Encontré a David mi siervo y lo he ungido con óleo sagrado
1Sam. 16, 1-13, Sal. 88; Mc. 2, 23-28
‘Encontré a David mi
siervo y lo he ungido con óleo sagrado; para que mi mano esté siempre con él y
mi brazo lo haga poderoso…’
Así repetimos con el salmo. Una referencia clara a lo que hemos escuchado en la
primera lectura. Comienza a narrarnos la historia de David, el que iba a ser un
gran rey de Israel, en el que se fundaría la dinastía davídica en una
importante relación con el mesianismo que marcaría toda la historia de Israel.
Hemos venido escuchando a grandes trazos desde su
nacimiento la presencia y la figura del profeta Samuel que ante la petición del
pueblo y, aunque él no lo veía claro, le había dado como rey a Saúl. Ya
escuchamos en días anteriores cómo Saúl no fue agradable al Señor y fue
reprobado por su desobediencia a la voluntad de Dios. ‘Obedecer al Señor vale más que un sacrificio, ser dócil más que
grasa de carneros…’
Hoy escuchamos cómo Dios le dice a Samuel que les dé un
nuevo rey y lo envía a Belén, a la casa de Jesé, para que entre sus hijos
encuentre el elegido del Señor. Ya escuchamos con detalle el relato. Aunque
pasan todos los hijos de Jesé por delante del profeta ninguno es el elegido del
Señor, porque ‘la mirada de Dios no es
como la mirada del hombre, pues el hombre mira las apariencias, pero el Señor
mira el corazón’.
Mensaje hermoso que nos daría para hacernos una hermosa
reflexión y aprender a hacer esa mirada profunda cuando nos acercamos o nos
relacionamos con los demás, para no quedarnos en las apariencias, ni para hacer
el juicio fácil que con tanta frecuencia nos sale y nos lleva desde la
apariencia a la crítica y a la condena sin conocer realmente lo que pasa dentro
del corazón de cada persona. Cómo tendríamos que aprender para fijarnos en lo
que de verdad vale en la persona, aunque esté oculto a nuestros ojos y no
quedarnos nunca en lo superficial, porque lo esencial es invisible a los ojos,
pero sí podemos percibirlo desde el corazón cuando nos acercamos con rectitud,
sin malicia, con buenos ojos e intenciones al prójimo.

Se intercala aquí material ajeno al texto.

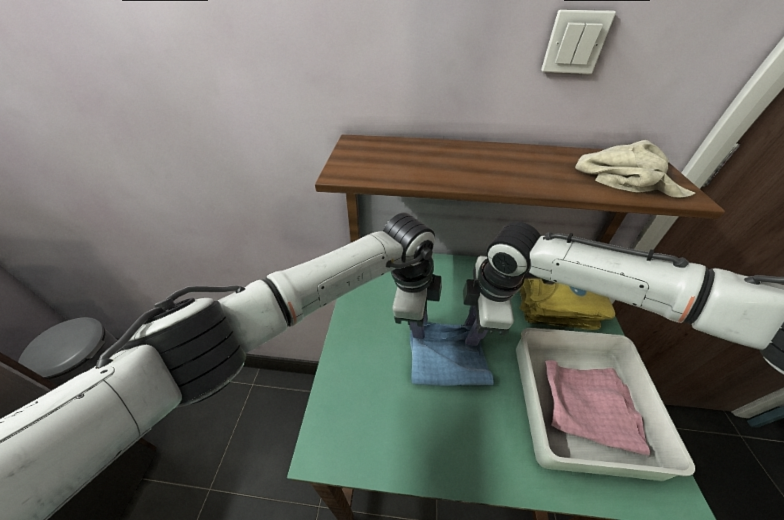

Pero centrémonos en el texto, aunque este comentario
que hemos hecho ante esa sentencia también nos puede ayudar mucho. Será el más
pequeño, el que parece que no es tenido en cuenta ni siquiera por su padre que
ha convocado a todos sus hijos para participar en el sacrificio y posterior
comida que se está haciendo con Samuel, el que va a ser el elegido del Señor. ‘¿No quedan ya más muchachos?’, le
pregunta Samuel cuando han pasado todos los hijos presentes. ‘Todavía falta el más pequeño que está
guardando el rebaño… Manda que lo traigan, le dice Samuel, que no comeremos hasta que haya venido’.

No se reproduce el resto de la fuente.